Арсений бросился к нему через всю палату и буквально снес с ног вместе с подушкой. Забежавшая следом Ромашова уже хватала мешок Амбу[9], кто-то еще делал непрямой массаж сердца. Гаранин не видел.
Первый раз в жизни он дрался так, что не видел перед собой вообще ничего. Ни места, где находится, ни лица человека, в которое почти погружаются его кулаки. Все заливал нестерпимый, колючий, ярчайший свет, он начинался где-то в горле и заканчивался на другом конце развернутой, распахнутой и выпотрошенной Вселенной.
Когда его оттащили, мужчина под ним давно перестал отвечать на удары или закрываться от них. Он валялся на полу палаты без сознания, и линолеум вокруг был забрызган темной киноварью.
Гаранин пришел в себя, и Илья с Андреем разжали руки, выпуская его.
Арсений, шатаясь, поднялся на ноги.
– Пульс есть?
Вопрос касался Жени.
– Есть, – эхом отозвалась Ромашка.
– Дышит?
– Дышит.
Он оглядел свои кулаки, потом наклонился к избитому Станиславу и проверил пульс и у него. Жить будет. Сволочь. Конечно будет, куда ж он денется. В отделении реанимации у него просто нет других шансов.
В дверях уже сгрудились санитары, анестезисты, врачи и медсестры. Все таращились на Гаранина испуганно: не каждый день увидишь завотделением реанимации, избивающего человека в палате коматозников…

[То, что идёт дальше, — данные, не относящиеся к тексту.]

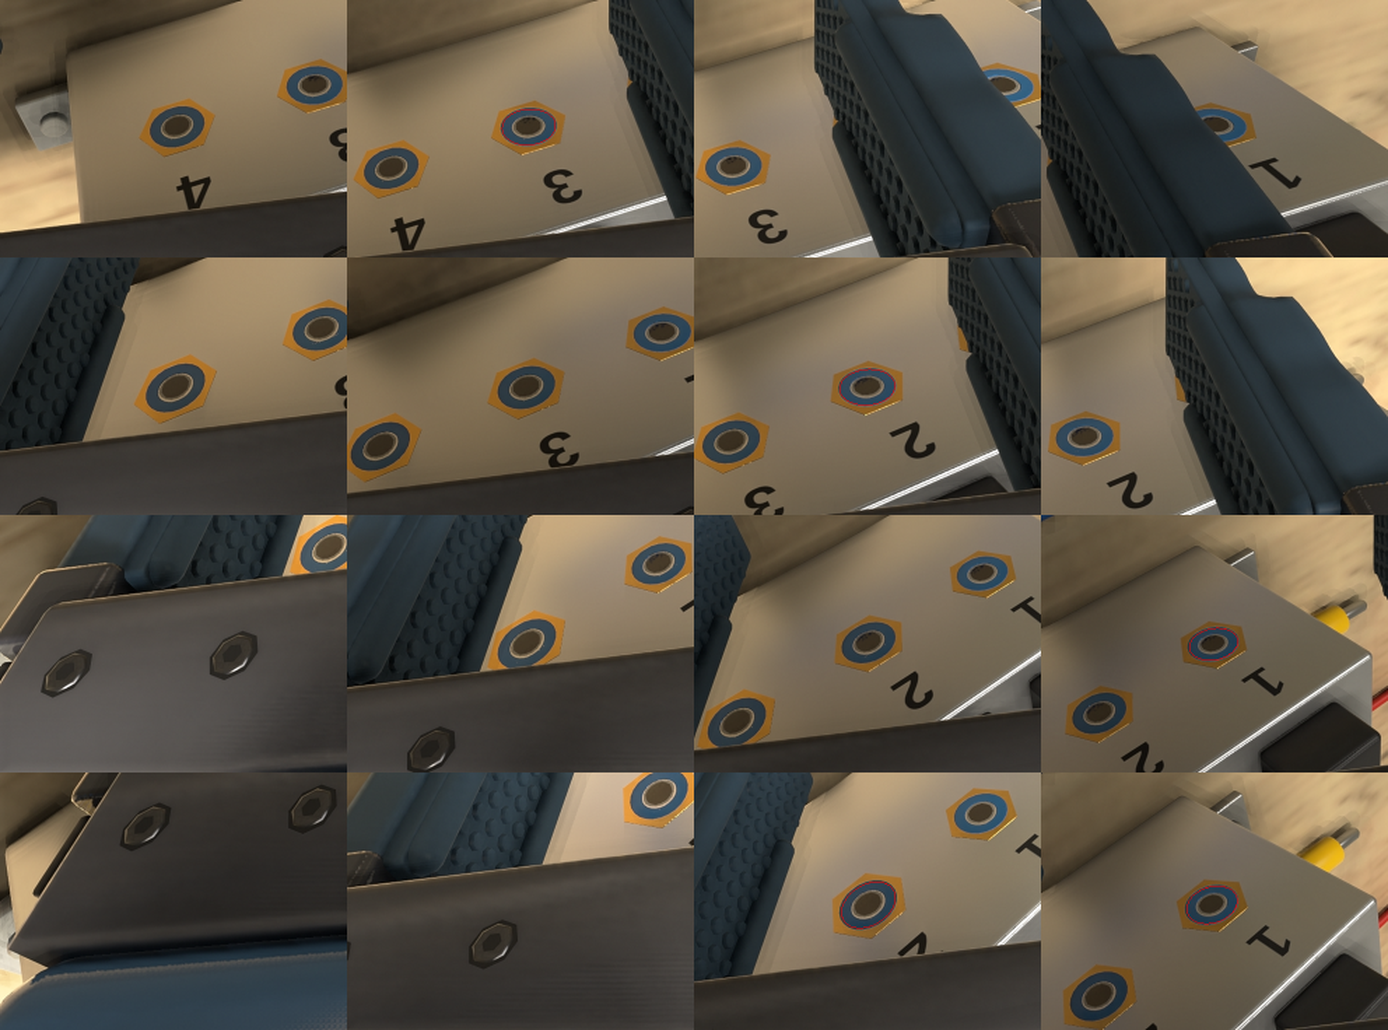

– Этому – оказать первую помощь, – отрывисто велел он. – Только к койке привяжите, пока не очухался. Он преступник. Пришел ее добить. Я звоню в полицию.
Он ополоснул руки, чувствуя лишь онемение в разбитых костяшках, и быстро созвонился с Грибновым, которому объявил, что задержал нападавшего на Евгению Хмелеву. Не отвечая больше ни на какие расспросы, он оборвал разговор и отправился в дальний конец коридора, где, привязанный запястьями к поручню кровати, уже приходил в себя Станислав. Носовое кровотечение успели остановить, лицо обмыли, так что вид у него оказался не такой пугающий. Левый глаз заплывал сиреневой гематомной подушкой, и Гаранин наблюдал за этим с садистским удовлетворением.

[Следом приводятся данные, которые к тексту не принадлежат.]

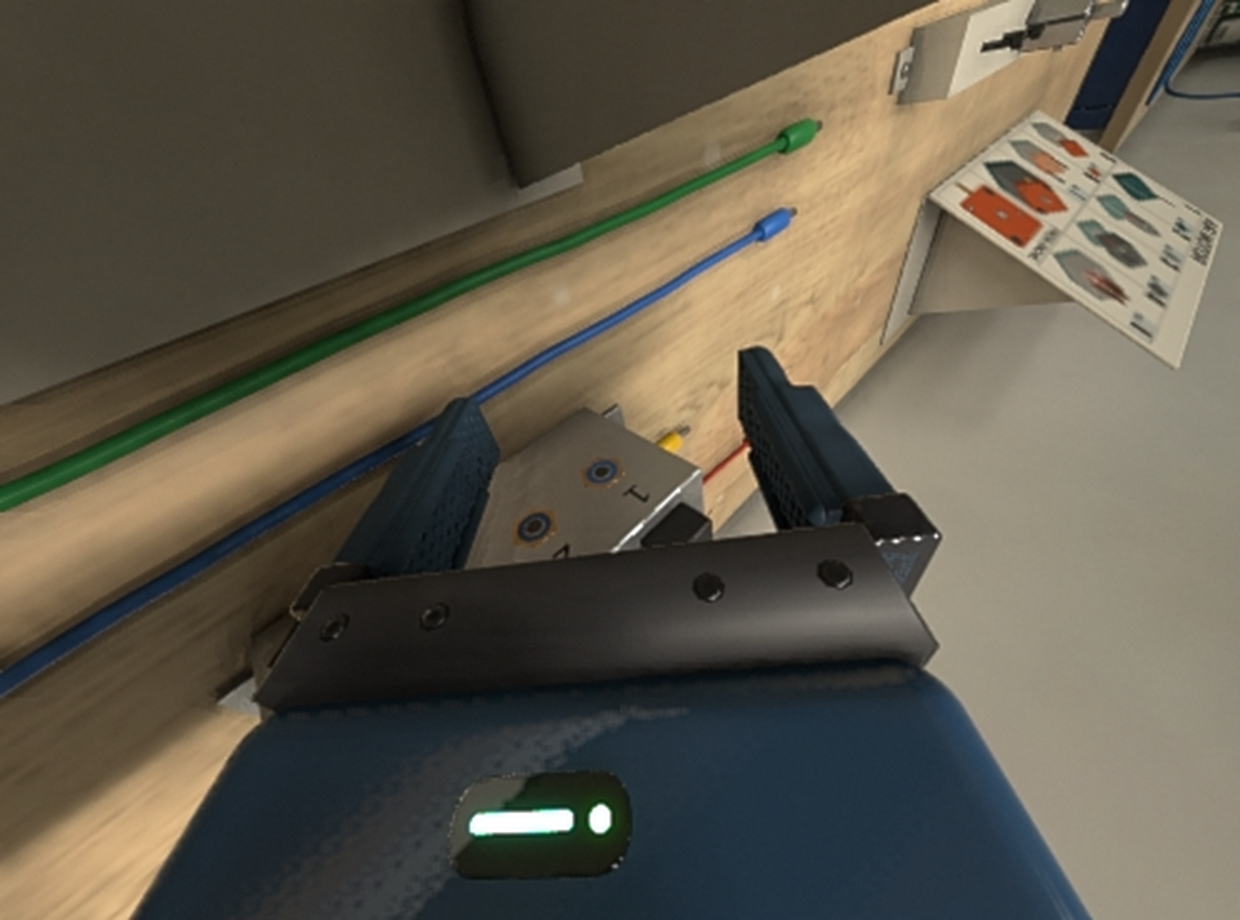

Кивком головы он отправил медсестру Валентину прочь и приблизился к Станиславу, мутным взглядом блуждающему по окружающей обстановке.
– Она жива. И будет жить дальше. Назло тебе, гнида, – прошипел Арсений, склоняясь к самому его уху. – Каким же выродком надо быть, чтобы сделать со своей сестрой такое.

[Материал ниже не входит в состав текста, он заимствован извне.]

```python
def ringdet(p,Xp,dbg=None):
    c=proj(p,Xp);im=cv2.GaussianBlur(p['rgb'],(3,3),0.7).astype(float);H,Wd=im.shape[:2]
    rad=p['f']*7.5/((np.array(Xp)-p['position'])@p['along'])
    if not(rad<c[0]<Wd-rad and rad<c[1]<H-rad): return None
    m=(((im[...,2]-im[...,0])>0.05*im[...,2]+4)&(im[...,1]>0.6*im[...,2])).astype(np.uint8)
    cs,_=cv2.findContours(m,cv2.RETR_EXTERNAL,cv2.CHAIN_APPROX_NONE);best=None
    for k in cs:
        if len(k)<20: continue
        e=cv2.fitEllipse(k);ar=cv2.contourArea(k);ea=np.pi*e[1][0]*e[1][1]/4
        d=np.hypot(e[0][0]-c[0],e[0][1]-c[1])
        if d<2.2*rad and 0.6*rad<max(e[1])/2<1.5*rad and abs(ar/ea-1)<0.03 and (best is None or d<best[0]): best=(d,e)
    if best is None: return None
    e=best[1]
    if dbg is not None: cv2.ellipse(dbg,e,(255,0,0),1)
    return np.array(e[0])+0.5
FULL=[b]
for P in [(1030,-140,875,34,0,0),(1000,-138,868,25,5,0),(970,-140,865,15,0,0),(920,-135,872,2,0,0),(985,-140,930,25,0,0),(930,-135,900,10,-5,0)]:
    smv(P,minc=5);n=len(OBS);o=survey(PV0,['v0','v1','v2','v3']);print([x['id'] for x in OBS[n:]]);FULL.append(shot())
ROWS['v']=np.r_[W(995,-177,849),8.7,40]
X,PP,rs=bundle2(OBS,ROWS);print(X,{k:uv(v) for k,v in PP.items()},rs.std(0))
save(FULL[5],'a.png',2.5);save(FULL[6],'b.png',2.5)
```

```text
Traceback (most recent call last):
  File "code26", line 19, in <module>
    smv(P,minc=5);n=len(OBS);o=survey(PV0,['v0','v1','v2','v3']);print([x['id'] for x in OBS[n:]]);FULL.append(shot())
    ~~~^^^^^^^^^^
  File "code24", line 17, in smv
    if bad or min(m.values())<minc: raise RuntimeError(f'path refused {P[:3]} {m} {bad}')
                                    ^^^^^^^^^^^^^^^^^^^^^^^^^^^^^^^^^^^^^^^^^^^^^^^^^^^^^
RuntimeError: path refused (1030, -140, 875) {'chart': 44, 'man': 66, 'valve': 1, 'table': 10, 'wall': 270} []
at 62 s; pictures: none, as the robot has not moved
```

– Ты ни хрена не знаешь, – прохрипел Станислав. – Ни хрена, понял? Дядя доктор. Она сама виновата. Она сама напросилась. Всегда напрашивалась. Когда измывалась надо мной. Когда заставляла меня свои сапоги облизывать. Я знал, что убью ее, я мечтал, что когда-нибудь убью эту тварь. По кусочку кожу ее сдеру поганую. Лоскут за лоскутком, осторожно. Подрезать, подцепить и начать срезать лезвием… Чтоб верещала, как свинья.